Um problema chamado Holanda

A ordem internacional do pós II Guerra Mundial assentou, do lado ocidental, na afirmação definitiva do modelo da democracia liberal. Nas relações entre estes Estados, o paradigma realista clássico tradicional, cujo pressuposto era o conflito, foi progressivamente substituído pelo neorrealismo, ou estruturalismo, que aceitava a cooperação nas suas relações. Esta mudança paradigmática decorreu da perceção…

A ordem internacional do pós II Guerra Mundial assentou, do lado ocidental, na afirmação definitiva do modelo da democracia liberal. Nas relações entre estes Estados, o paradigma realista clássico tradicional, cujo pressuposto era o conflito, foi progressivamente substituído pelo neorrealismo, ou estruturalismo, que aceitava a cooperação nas suas relações.

Esta mudança paradigmática decorreu da perceção pelas elites ocidentais de que o interesse nacional era assim melhor maximizado, aceitando até envolver alguma perda de soberania. De certo modo, tal contexto resultou da fraqueza das potências europeias, e consequentemente do fim do mundo euromundo e da existência de um inimigo comum, então a União Soviética.

Na Europa, aprofundou-se este caminho, desde o primeiro empurrão do Plano Marshall, com a evolução da Comunidade Europeia do Carvão e do Aço, depois a Comunidade Económica Europeia e finalmente a União Europeia. As instituições e o enquadramento foram criados com o pressuposto de que a cooperação entre os estados era mais produtiva do que o conflito e que era obrigatório não deixar ressurgir os velhos demónios que criaram o período negro de 31 anos que deixou a Europa em escombros, e terá custado mais de 100 milhões de vidas.

A memória ainda fresca que as lideranças europeias foram tendo das consequências deste passado beligerante, assim como a existência do inimigo comum, durante as quase cinco décadas da Guerra Fria, permitiu que o modelo europeu fosse sendo desenvolvido e que funcionasse de forma aceitável.

Só que, o contexto e os protagonistas mudaram: já passaram 30 anos desde o colapso da União Soviética; a Alemanha ressurgiu (uma vez mais) unificada e afirmando-se como a maior potência económica europeia; e a União Europeia estendeu-se para lá da antiga Cortina de Ferro.

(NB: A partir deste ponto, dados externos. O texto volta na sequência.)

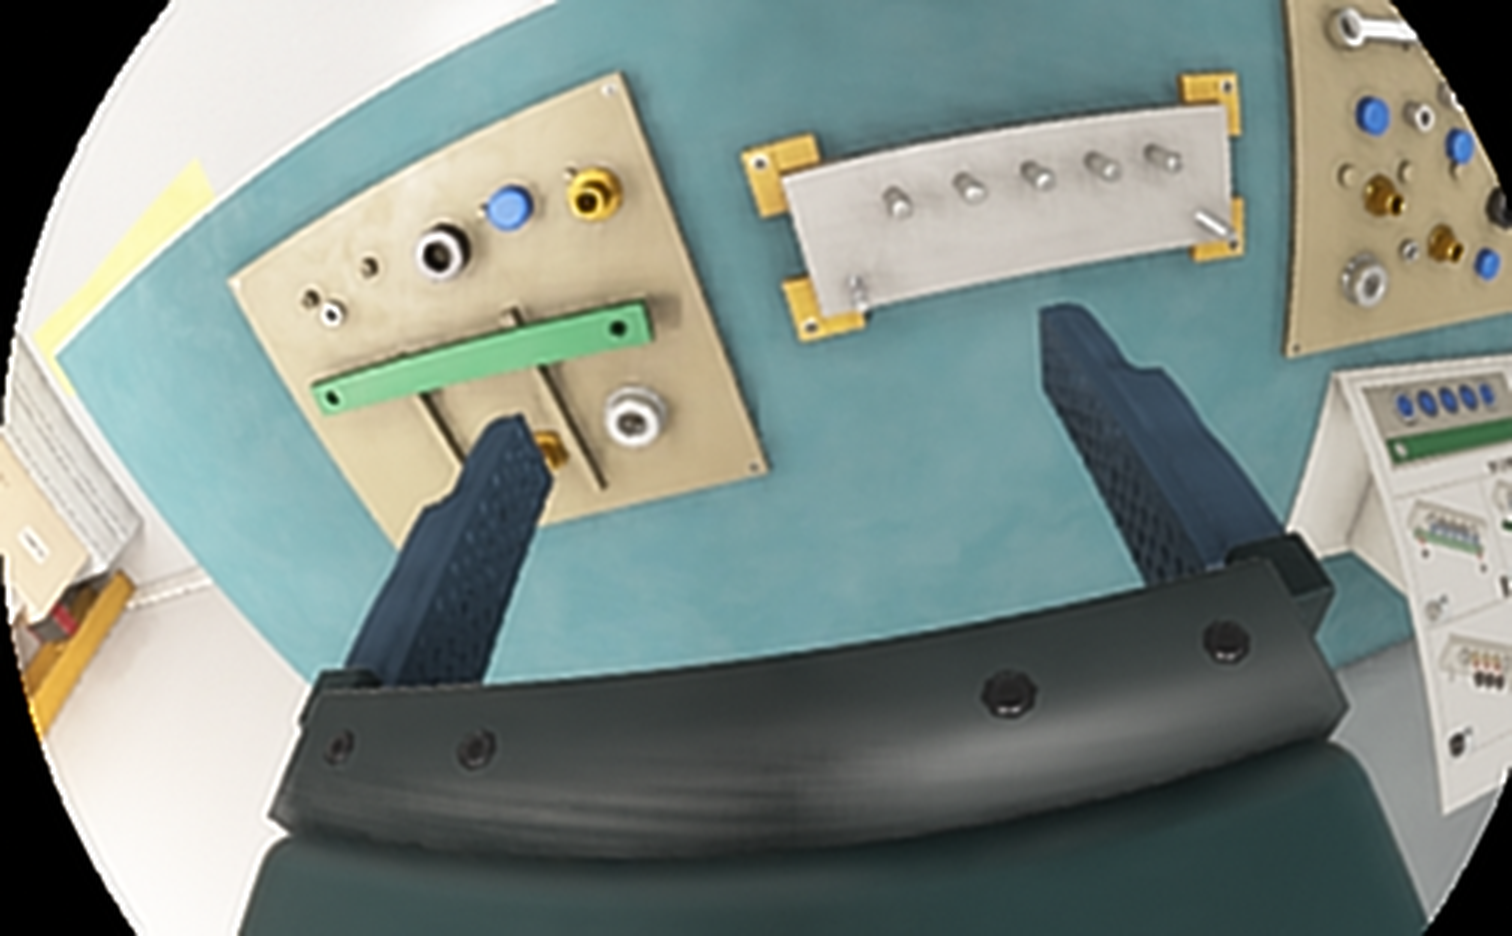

Tudo o que temos assistido faz-me entender que os estados passaram a ver este projeto de uma forma mais utilitária e menos como a concretização de uma ideia comum. Estão a tornar-se mais realistas (no conceito clássico do termo), o que leva necessariamente a choques de posições sucessivos. A União Europeia significa coisas distintas para o sul, para o norte, para o leste e para os países nórdicos. São estas perceções distintas e a visão mais utilitária sobre o projeto que fazem ressurgir os nacionalismos, que levam a eventos como o Brexit e que conduzem a crises sucessivas ou à óbvia falta de capacidade em lidar com os obstáculos que têm surgido.

Chegamos, assim, ao problema chamado Holanda, que, verdadeiramente, é muito mais profundo do que um país. É o problema de a Europa saber se ainda prefere a cooperação ao conflito, se tem condições para avançar no caminho do racional ou se retrocede para o objetivismo individualista.

Perante a ameaça comum do novo coronavírus e a pandemia de covid-19, nenhum estado da União se dispôs a ajudar a Itália, houve momentos de disputa de matérias de proteção entre membros do mesmo projeto europeu, um grupo de países (entre os quais a Holanda) não resiste a tentar impor regras de austeridade para que haja investimento num período de exceção e, finalmente, a existência de veículos de dívida comum (que seria um passo para uma maior integração) é atirada para um futuro mais longínquo.

Quando António Costa colocou o ponto da discussão em saber se a Holanda quer fazer parte da União Europeia, o que estava realmente a perguntar é se este projeto ainda tem razão de existir, com esta geometria e com estes intervenientes.

Ainda acredito que sim, que este é um tempo claramente de cooperação internacional, porque não quero que se dê razão a Kissinger, que dizia recentemente que “se os líderes não forem capazes de cooperar, deitarão fogo ao mundo”.